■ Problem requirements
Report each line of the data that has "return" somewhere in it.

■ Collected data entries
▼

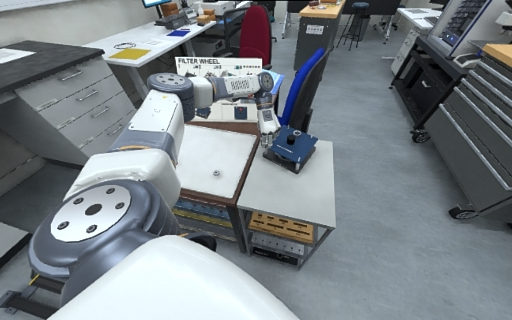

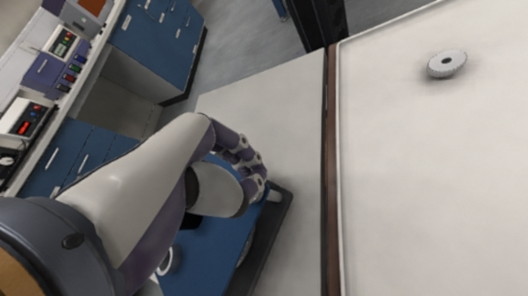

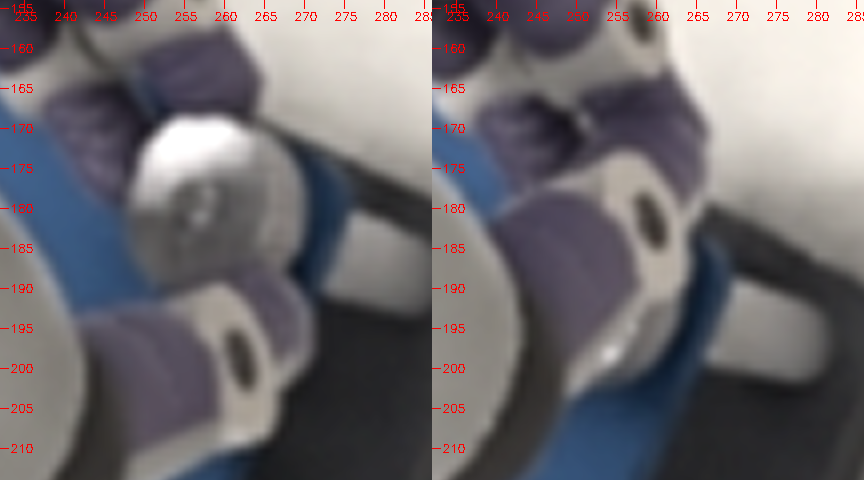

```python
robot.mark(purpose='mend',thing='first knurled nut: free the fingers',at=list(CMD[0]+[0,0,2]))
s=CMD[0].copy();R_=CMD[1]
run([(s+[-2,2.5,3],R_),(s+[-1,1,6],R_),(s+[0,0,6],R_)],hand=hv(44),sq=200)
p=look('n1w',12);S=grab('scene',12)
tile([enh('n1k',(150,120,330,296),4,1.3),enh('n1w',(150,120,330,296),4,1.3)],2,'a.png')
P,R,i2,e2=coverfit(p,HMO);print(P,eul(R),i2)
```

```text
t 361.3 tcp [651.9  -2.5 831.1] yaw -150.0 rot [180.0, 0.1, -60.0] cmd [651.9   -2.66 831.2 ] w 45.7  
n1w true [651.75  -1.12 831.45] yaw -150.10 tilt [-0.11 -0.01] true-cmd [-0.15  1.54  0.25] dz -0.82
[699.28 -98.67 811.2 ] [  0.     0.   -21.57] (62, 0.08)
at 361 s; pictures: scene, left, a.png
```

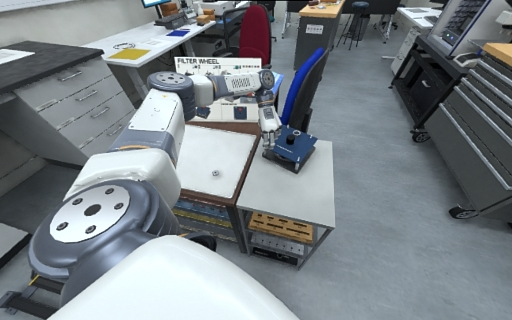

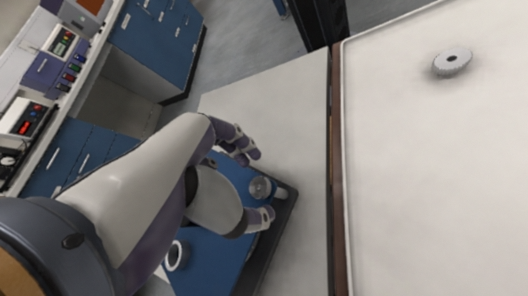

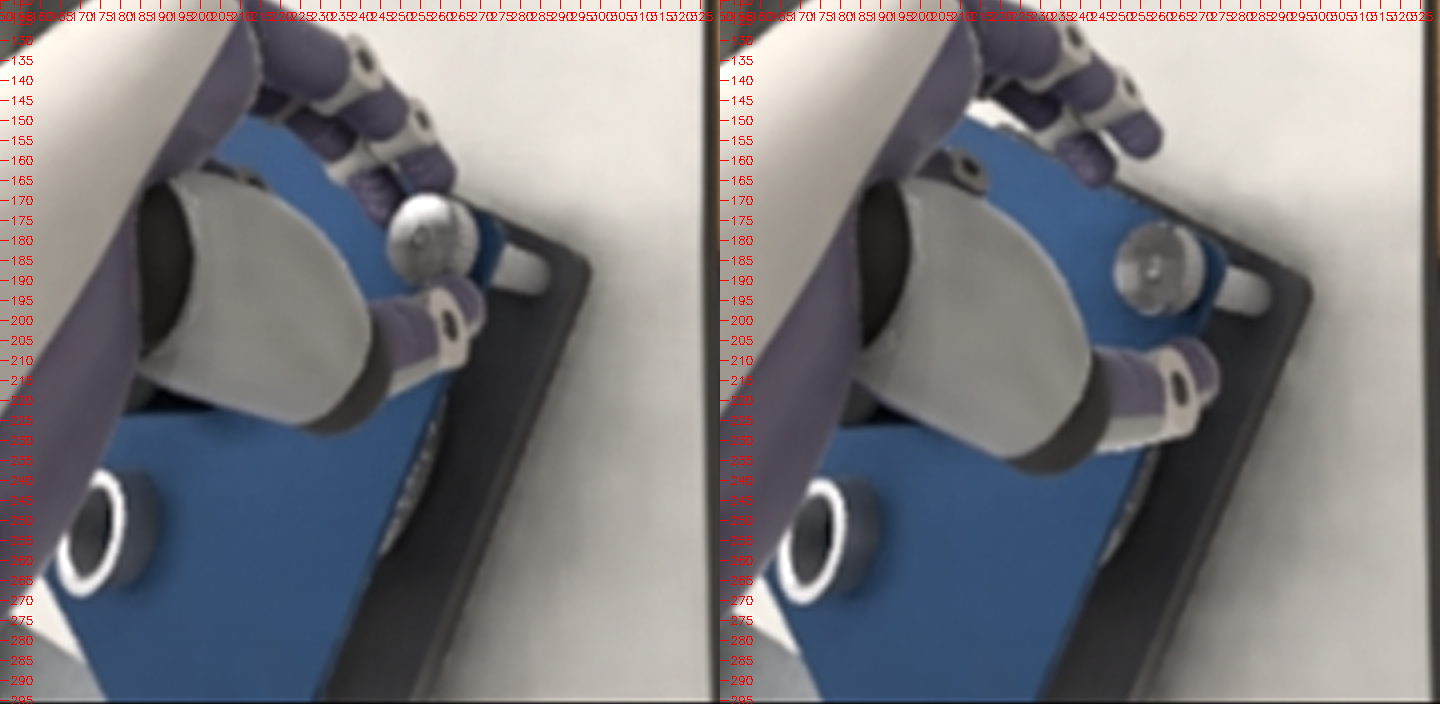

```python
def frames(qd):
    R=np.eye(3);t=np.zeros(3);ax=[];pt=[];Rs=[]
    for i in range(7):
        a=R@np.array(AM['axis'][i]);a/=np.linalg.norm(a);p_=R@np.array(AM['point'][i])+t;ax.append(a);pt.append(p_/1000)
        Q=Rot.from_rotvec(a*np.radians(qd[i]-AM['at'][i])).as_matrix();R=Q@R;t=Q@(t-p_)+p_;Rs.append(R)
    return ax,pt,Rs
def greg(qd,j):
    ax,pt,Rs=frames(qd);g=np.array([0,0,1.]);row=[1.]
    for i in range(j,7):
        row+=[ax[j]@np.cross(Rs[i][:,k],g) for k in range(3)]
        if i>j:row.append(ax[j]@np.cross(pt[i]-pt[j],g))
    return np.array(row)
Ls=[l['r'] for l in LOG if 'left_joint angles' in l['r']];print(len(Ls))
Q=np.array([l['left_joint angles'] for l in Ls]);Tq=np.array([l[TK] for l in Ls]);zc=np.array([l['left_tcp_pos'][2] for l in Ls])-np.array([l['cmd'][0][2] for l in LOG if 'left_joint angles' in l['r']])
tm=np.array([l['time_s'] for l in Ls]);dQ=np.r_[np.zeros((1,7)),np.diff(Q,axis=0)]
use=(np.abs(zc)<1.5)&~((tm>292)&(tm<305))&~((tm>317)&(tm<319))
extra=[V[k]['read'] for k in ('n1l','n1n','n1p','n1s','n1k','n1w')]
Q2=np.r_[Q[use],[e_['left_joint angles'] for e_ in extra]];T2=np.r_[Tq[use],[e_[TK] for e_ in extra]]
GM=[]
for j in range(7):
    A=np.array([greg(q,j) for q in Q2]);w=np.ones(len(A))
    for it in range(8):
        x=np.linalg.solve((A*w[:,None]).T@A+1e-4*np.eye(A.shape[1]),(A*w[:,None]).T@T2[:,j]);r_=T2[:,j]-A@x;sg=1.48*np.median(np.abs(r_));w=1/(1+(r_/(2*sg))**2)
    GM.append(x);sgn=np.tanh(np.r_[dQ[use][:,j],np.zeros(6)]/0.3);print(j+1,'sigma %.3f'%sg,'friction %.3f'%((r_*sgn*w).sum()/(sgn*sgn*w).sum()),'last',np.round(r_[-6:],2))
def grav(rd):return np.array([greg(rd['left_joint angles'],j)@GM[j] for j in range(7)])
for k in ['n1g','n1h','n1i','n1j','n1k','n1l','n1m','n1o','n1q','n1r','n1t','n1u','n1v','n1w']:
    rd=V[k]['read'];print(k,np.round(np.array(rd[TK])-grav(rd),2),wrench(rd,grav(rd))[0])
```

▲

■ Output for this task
    return ax,pt,Rs
    return np.array(row)
def grav(rd):return np.array([greg(rd['left_joint angles'],j)@GM[j] for j in range(7)])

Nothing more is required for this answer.